Image Credits: Liverpool.ac.uk
Another important factor in the sustenance of the colonial textual attitudes which deserves to be studied is the pseudo-scientific laboratory of racism. French scholars like Alfred Fouillee and Count Arthur de Gobineau legitimized racism by presenting so-called scientific theories and empirical proofs. Gobineau had a major role in devising a hierarchy of races and declared the differences between whites and blacks to be irreconcilable. He brought together and organized the existing racial notions and stereotypes ascribed to the Africans into a properly structured discourse and imparted a sense of scientific legitimacy to them. In a similar vein, Fouillee analysed the “objective” data collected by the explorers from Africa and averred that the ‘Negro’ race had always been stagnant in terms of intellectual and artistic endeavours and their systems of knowledge were worthless and rudimentary. It is very important to understand the mechanics of the production of this discourse. The steam which powered the engine of textual attitude was the façade of science. There had been the development of scientific and rational attitude amongst the Europeans since the advent of Renaissance. This gave them a self-acquired sense of position and power. As per the teleological view of racism, they were the civilized and ‘enlightened’ beings and had a responsibility to guide the labour of the weak-minded Africans. From this position, they could use scientific lexicon to turn absurd and abhorrent racist ideas into a systematic body of knowledge. Therefore, scientific racism became the mould which gave a proper shape to the earlier disordered process of construction of identities. The absurd words had now got the backing of ‘science’.

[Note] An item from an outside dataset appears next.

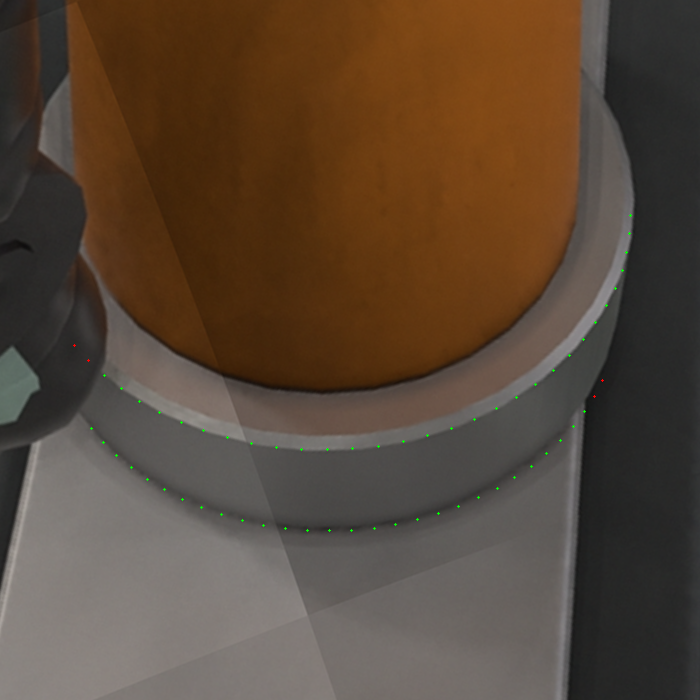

This knowledge system created by the armchair racist ethnologists was further strengthened by the explorers who went to distant lands with these racist notions in mind. They had prior expectations of what they would see and when they witnessed scattered incidents and interpreted them out of context, it worked to validate the conceptions regarding the local population. The western audiences back home filled any remaining informational void with their potent force of popular imagination which ran wild due to the excitement towards the ‘Other’. On the literature front, the British writer-explorers like David Livingstone and Henry Stanley fed the popular imagination of their local audiences with their fantastical stories about Africa.
An additional feature of the textual attitude in the context of colonialism is that it worked both ways. Out of the encounter of the Europeans with the African people, several mythological narratives emerged in the African folklore which set the image of the whites in very stereotypical terms. They were of varied nature: some of them tended to glorify the whites and provide a rationale for the subjugation of blacks, while others tended to blame white duplicity for the domination of Europeans. In one tale, God had asked the two sons of the first man to do some task. The white man obeyed the command while the black refused to do so. The result was that the white son got all the wealth, while the black continued to suffer. Other stereotypes included that of the white man being a ‘man of book’ and literate. These same notions are seen in the works of west African novelists. One point of origin of this whole process can be traced back to the importation of the British educational system and textbooks into the colonies. Various idealistic traits about the Europeans were fostered through the educational discourse, which found their way into the African novelists’ works. To this date, the policy makers in many African nations consider English literary corpus to be an indispensable component of the educational system. This unwarranted esteem accorded is incongruent with efforts towards decolonization.
STEREOTYPES AND TEXTUAL ATTITUDES: AS PERSISTENT AS BEFORE-
One thing which emerges from all this harks back to the point made in relation to Napoleon’s expedition to Egypt: the creation and sustenance of textual attitude is a cyclical epistemological phenomenon. Each successive body of literary text feeds on the previously existing knowledge base and cultural notions. The reader takes the written word to be the gospel, albeit a distorted truth. For the observers who get the chance to interact with the “real lion”, this same literary knowledge may work in ways which confirm the veracity of it and nudge out any contradictory observations as mere inanities. Homogenization takes precedence over a sensitivity to the particularities of experiences, cultures, etc. Even today, the fault lines pertaining to xenophobic tendencies, Islamophobia, etc. find their sustenance in the very textual biases that defined the colonial outlook towards the non-west. An examination of the aforementioned issues can form a separate essay altogether. For the time being, we need to accept that the “Text reigns supreme”.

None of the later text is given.